Dealing with other minds is very similar. Starting a new book, meeting a new person, it can be like stepping into a space of mental fog. It is unclear how this person thinks or what they are thinking. But once we have understood another mind, we have managed to transform that fog into an encapsulated object. We have made it 'firmer' in our minds. I love these metaphors of fog and solidity. Collingwood discussed fog.
So, once we have turned a foggy mind into a solid object, successfully understood and encapsulated someone's thought, how does it interact with our general foggy thought? Well what I am saying is that once we have encapsulated that mind it will begin to exist as fog. We will have that person's thought accessible to us on an unconscious level, as well as on a conscious level.
Diffusion of another mind is allowing a mind to become fog. It is allowing deliberately encapsulated experience to permeate our thought on an unconscious level. Once we encapsulate that mind it will undoubtedly still exist within our thoughts on some level even when we don't explicitly think of it.
I think this is how synthetic experience ultimately permeates our unconscious thinking. It is the post reenactment reflection (as described by Clausewitz) that allows us to assimilate encapsulated minds, synthetic experience, into our own thoughts and experiences.
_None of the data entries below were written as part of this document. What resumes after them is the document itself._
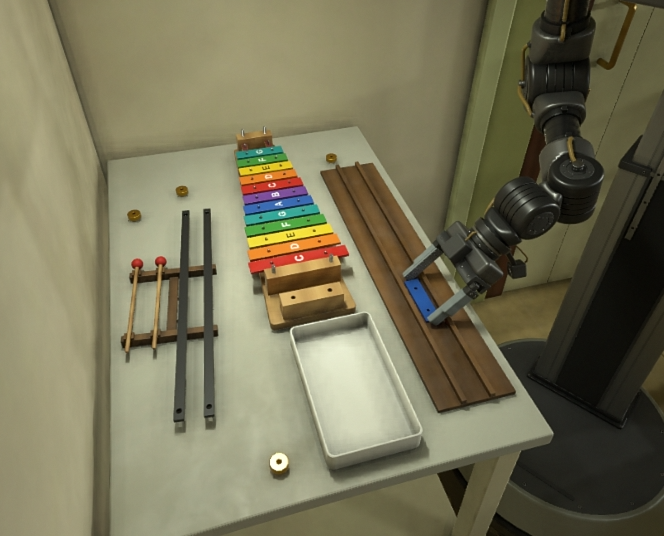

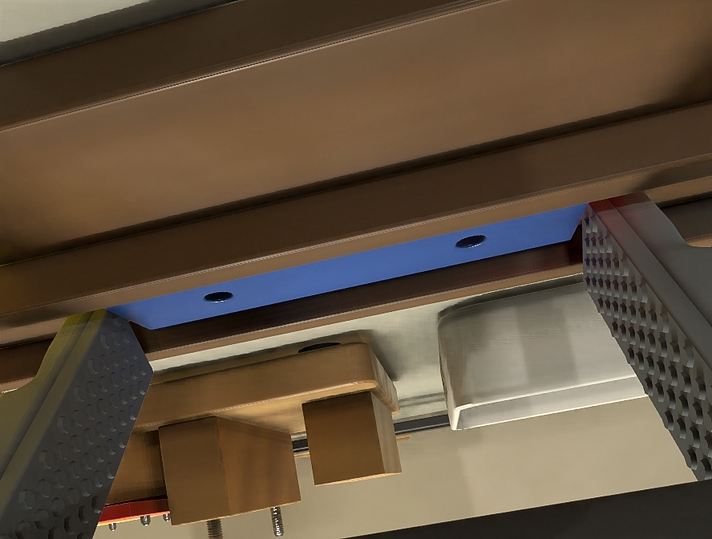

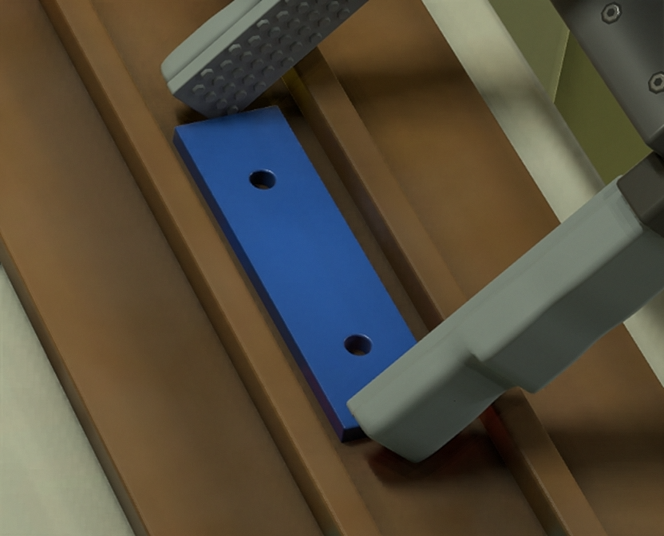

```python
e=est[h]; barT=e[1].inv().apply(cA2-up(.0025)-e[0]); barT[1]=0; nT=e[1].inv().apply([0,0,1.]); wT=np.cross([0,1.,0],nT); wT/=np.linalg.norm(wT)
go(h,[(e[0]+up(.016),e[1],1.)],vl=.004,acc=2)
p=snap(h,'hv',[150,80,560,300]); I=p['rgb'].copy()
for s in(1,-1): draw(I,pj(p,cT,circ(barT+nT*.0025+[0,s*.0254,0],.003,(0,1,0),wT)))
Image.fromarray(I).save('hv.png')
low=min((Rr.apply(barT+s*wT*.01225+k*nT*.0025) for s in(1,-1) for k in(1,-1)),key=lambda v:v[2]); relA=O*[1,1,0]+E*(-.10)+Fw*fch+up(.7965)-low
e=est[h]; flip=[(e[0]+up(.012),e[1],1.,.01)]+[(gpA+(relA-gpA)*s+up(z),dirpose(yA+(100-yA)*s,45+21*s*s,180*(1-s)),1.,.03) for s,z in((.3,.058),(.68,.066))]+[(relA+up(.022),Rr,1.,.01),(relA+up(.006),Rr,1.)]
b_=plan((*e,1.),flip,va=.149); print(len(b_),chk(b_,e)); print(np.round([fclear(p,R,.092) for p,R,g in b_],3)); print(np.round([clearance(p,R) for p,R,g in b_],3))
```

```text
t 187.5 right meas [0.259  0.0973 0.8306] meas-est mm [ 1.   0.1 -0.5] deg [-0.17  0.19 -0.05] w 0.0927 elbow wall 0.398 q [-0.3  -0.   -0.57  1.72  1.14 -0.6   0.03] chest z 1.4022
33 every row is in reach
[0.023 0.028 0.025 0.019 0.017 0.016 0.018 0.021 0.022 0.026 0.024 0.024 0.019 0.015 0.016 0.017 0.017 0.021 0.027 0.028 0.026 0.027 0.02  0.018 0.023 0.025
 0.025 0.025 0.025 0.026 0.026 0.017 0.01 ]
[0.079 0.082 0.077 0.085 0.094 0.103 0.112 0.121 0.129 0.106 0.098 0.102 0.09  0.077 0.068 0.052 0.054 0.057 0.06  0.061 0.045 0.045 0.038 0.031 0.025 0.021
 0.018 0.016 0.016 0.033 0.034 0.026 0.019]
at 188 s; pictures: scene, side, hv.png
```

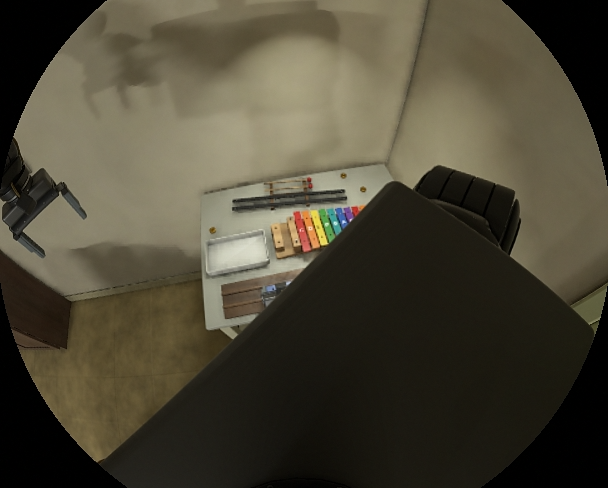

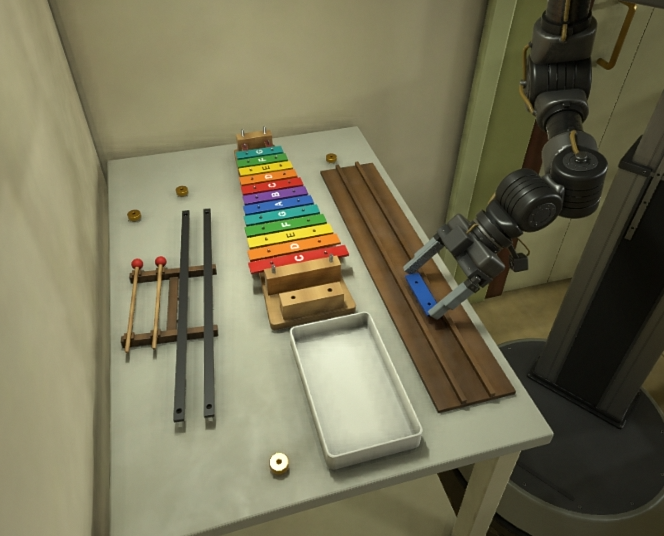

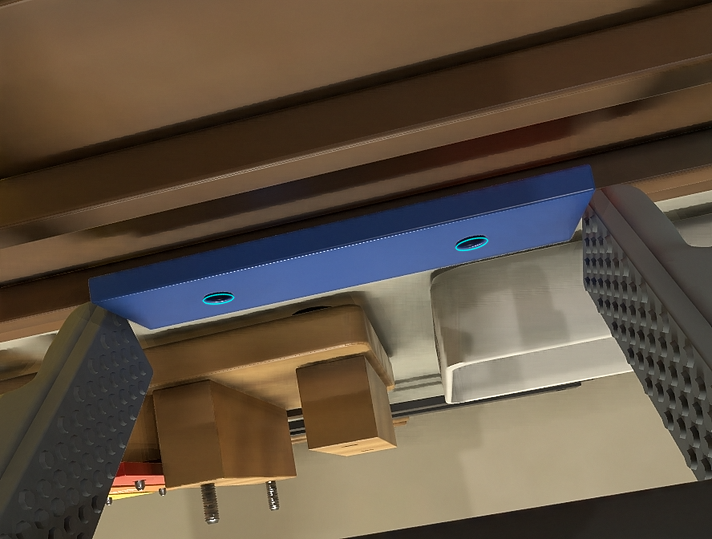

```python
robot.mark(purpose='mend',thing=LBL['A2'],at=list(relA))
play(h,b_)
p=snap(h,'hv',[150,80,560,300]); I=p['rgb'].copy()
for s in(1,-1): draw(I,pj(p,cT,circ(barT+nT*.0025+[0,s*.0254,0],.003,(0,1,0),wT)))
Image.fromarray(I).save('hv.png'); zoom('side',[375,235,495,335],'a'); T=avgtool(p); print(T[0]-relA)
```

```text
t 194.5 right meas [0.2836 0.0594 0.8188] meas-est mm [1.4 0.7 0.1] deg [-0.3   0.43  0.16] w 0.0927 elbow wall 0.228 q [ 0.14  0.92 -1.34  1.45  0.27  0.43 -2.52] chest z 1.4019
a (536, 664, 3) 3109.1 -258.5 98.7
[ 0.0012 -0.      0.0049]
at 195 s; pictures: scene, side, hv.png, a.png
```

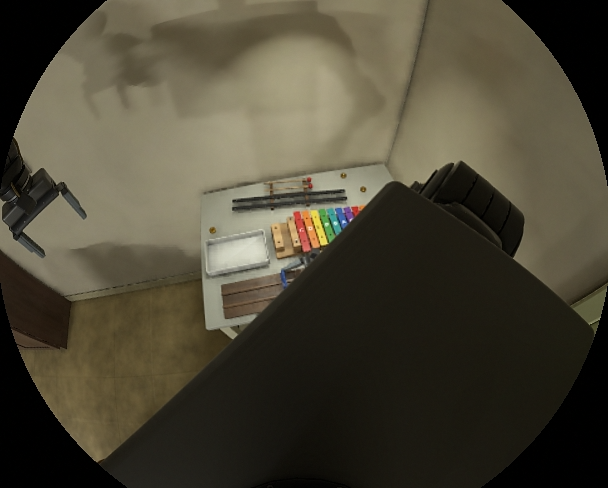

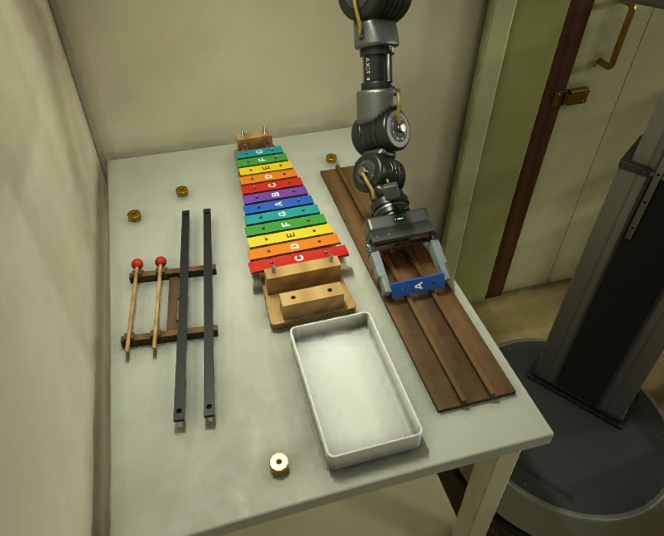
I think that once you encapsulate a mind you can let it diffuse into your own general thoughts. Fog. You create a solid object, an encapsulated mind, then it interacts with the fog of your general thought. I find fog to be a great way to think of my own thinking. So encapsulation and diffusion seems good to me.
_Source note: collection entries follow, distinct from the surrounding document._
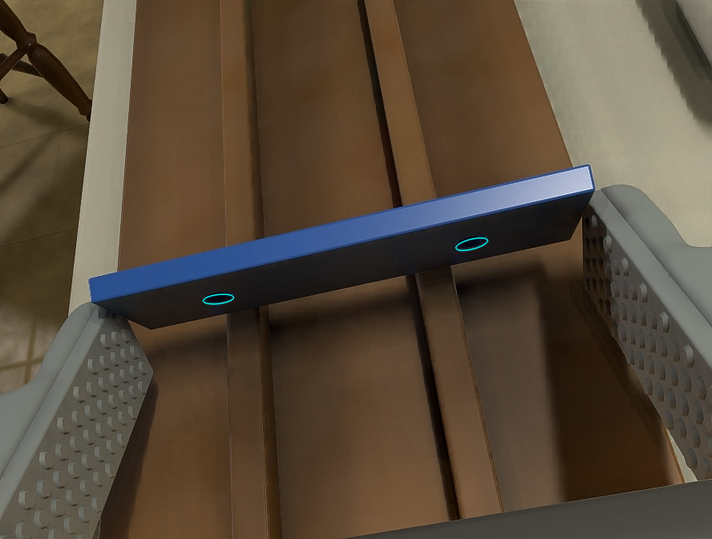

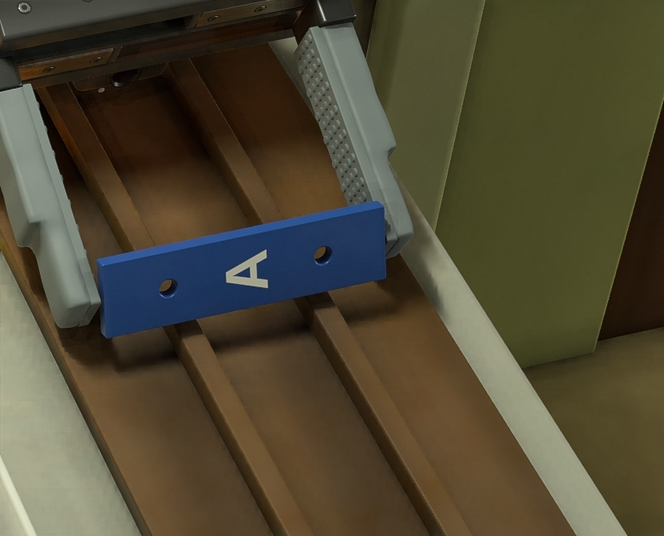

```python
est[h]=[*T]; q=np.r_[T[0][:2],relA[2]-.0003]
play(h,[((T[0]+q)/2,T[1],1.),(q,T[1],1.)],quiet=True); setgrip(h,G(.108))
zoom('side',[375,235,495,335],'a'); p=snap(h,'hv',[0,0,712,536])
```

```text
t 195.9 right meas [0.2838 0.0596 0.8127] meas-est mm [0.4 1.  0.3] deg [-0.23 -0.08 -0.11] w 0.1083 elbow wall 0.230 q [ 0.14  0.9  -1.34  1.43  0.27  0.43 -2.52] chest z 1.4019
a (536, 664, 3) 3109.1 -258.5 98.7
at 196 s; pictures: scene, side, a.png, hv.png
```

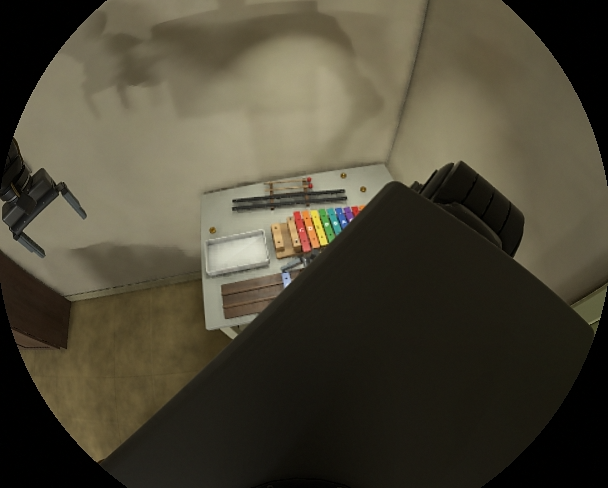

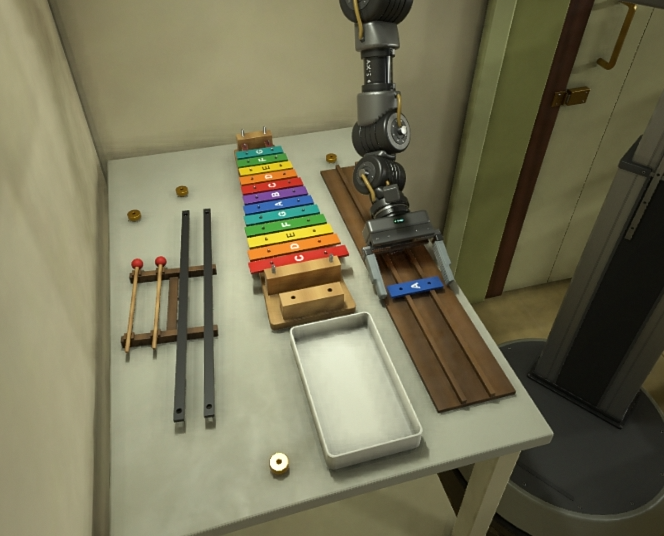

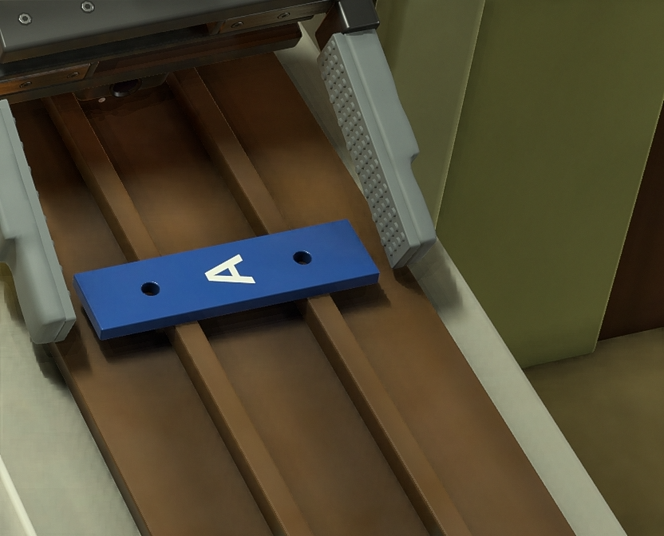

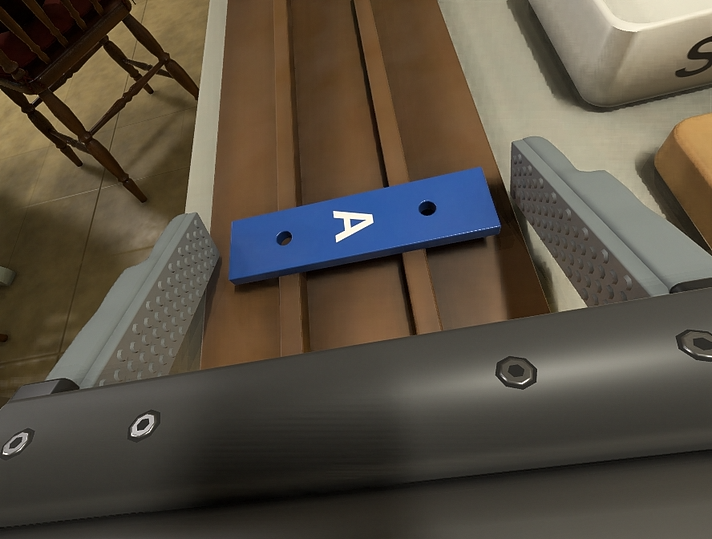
I could explore this at much greater length. I could draw on Clausewitz to talk about this. But this is enough for now.
I am just saying that the inhibition of the self required by simulation leads to an enrichment of the self. This is because once a mind has been encapsulated it will begin to exist in our mind as fog as well. Fog being the unconscious content of our thoughts, the inarticulate contents of our thought. We work hard, we inhibit ourselves, we encapsulate another mind, and then we reflect on that mind in a daydreamy fashion. We let our mind engage with that other mind in a foggy space. This is diffusion. Turning a solid, encapsulated mind, into a fog that mixes with the rest of our experience.
The inhibition of the self as the enrichment of the self.
Done.
Original notes that I wrote when I began this on 6/16/10-
Ryan thought that simulation, and in particular encapsulation/quarantine amounted to a destruction of the self. Quite the opposite, it is the inhibition of the self that leads to an enrichment of the self. We have to inhibit ourselves in order to understand another mind, but once we have succesfully encapsulated that mind we let its experience blend with ours. It is encapsualted so it can properly turn into fog.